The parallel forage search algorithm follows the same general movement rules as in the sequential SIMPDEL model. Each day of the simulation, deer forage sequentially on each processor. Order is determined randomly each day. Each deer's daily forage search begins with an attempt to graze on the current grid location. If the cell does not contain enough available high quality forage, a search for a new grid cell position is initiated (as explained in Section 2). In order for the forage search to be performed in parallel by multiple processors, subroutine dmove was separated into the two subroutines: dmove and find_forage_cell. Subroutine dmove is invoked only by the processor on which the deer is located, however find_forage_cell may be called by all processors containing grid locations within a deer's search area. Subroutine dmove is responsible for calling find_forage_cell, waiting for message responses, and later updating the deer's position and travel distance after a new grid cell is found. Locating the new grid cell is the responsibility of find_forage_cell, which initiates the forage search among concentric squares centered at the deer's current location, and sends messages to neighboring processors if the search area expands past the current processor's boundaries. The subroutine flow of the forage search and deer growth process is discussed in [Abb95].

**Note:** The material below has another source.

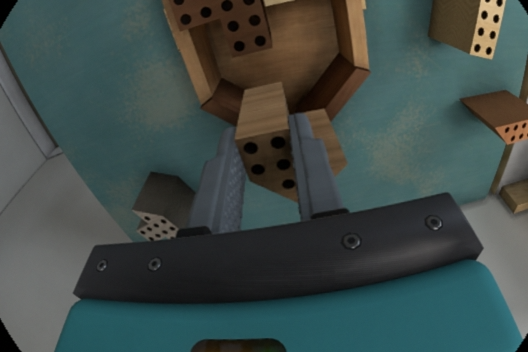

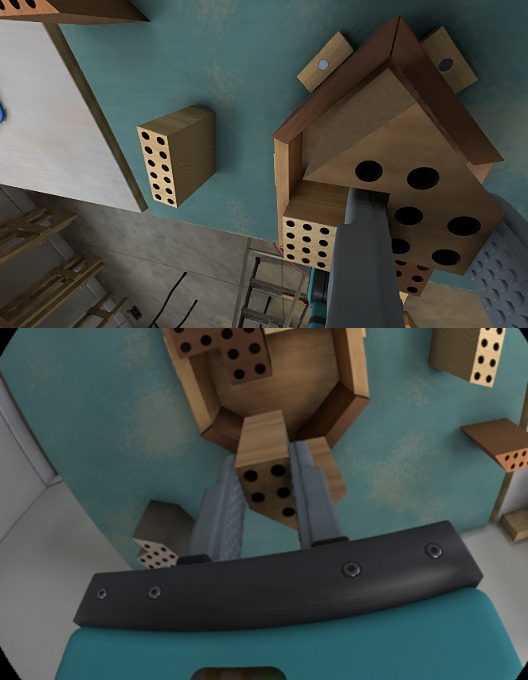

If either the top or bottom row of processor PN's search area is owned by another processor, PN will send a search message to the processor containing that row. If the top row of PN's search area is not located on PN, it will always be the last row on PN, and if the bottom row of PN's search area is not located on PN, it will always be the first row on PN. The search message contains the following information: the deer's grid position, maximum water depth, maximum moving distance, the class of forage being searched (FQ_HIGH or FQ_MEDIUM), and the current search radius.
Whether or not processor PN sends a search message to another processor, the local search will continue until either a 500m cell with available forage is found or the deer's maximum moving distance is reached. At this point, if a message has been sent to a neighboring processor, PN must wait for one or more message responses, referred to as location messages. A location message contains the row and column positions of the 500m grid cell with a maximum of available forage, the available forage level (or 0 if no grid cell is found), the search radius (the number of grid cells between the selected forage cell and the center of the search area), and an integer value indicating whether or not the search area expanded past a processor boundary.
As each location message is received, PN will compare the current minimum search radius with the search radius from the message buffer. As in the sequential model (explained in Section 2), the nearest grid cell with a maximum level of available forage above the threshold is chosen as the new grid cell. For example, in Figure 10, a 500m grid cell with a maximum level of available forage above the threshold has been located on each of the three processors. The maximum forage cell located on processor PN has the smallest radius and therefore will be chosen as the deer's new grid position, regardless of the amount of available forage in the selected grid cells on PN and PN. If multiple grid cells along the same concentric square perimeter have the same maximum, one will be chosen at random.
If a grid cell with available forage above the threshold is located after all message responses have been received, the deer's position is updated, as well as the positions of any fawns. If the selected grid cell is owned by processor PN, the deer's graze field is set to the value of the forage class (FQ_HIGH or FQ_MEDIUM), so that the deer will continue grazing on the same class of forage on PN. Processor PN will then send the deer structure as a message to PN. However, if the deer is a female with fawns, the deer data for the mother and fawns is first copied into an array of deer structures, and the entire array is then sent as a message to PN.
Upon receipt of the deer message from PN, PN must first determine the size of the message buffer, since a deer message may contain data for one, two, or three deer. To determine the size of the message buffer, the CMMD function CMMD_bytes_sent is used. The integer value returned by this function divided by the size (in bytes) of the deer data structure equals the number of deer structures in the message buffer. The data for each deer is then copied into a separate structure and inserted into PN's deer array. All adult deer (or independent fawns) will be placed on a queue. When the current deer has completed foraging for the day, the queue is checked. If the queue is not empty, the deer that has been waiting for the longest time will be the next to forage. The entire queue must be emptied before any deer originally residing on the processor can begin the foraging sequence. The reason for this constraint is that all deer on the deer queue have already begun the foraging sequence, but did not find enough forage on their original processors to satisfy their maximum intake. Those on the queue have been assigned new grid locations with available forage levels. In order to increase the chance that the forage level on a deer's grid cell will be the same as when it was chosen, those on the queue must forage before any other. It is still possible however, that a foraging deer could deplete the resources on a grid cell upon which a queued deer is waiting to graze, forcing the queued deer to search for a new grid cell. The intensive checking required to avoid this potential problem would be unnecessary in all but a few simulation years, and therefore has not been implemented.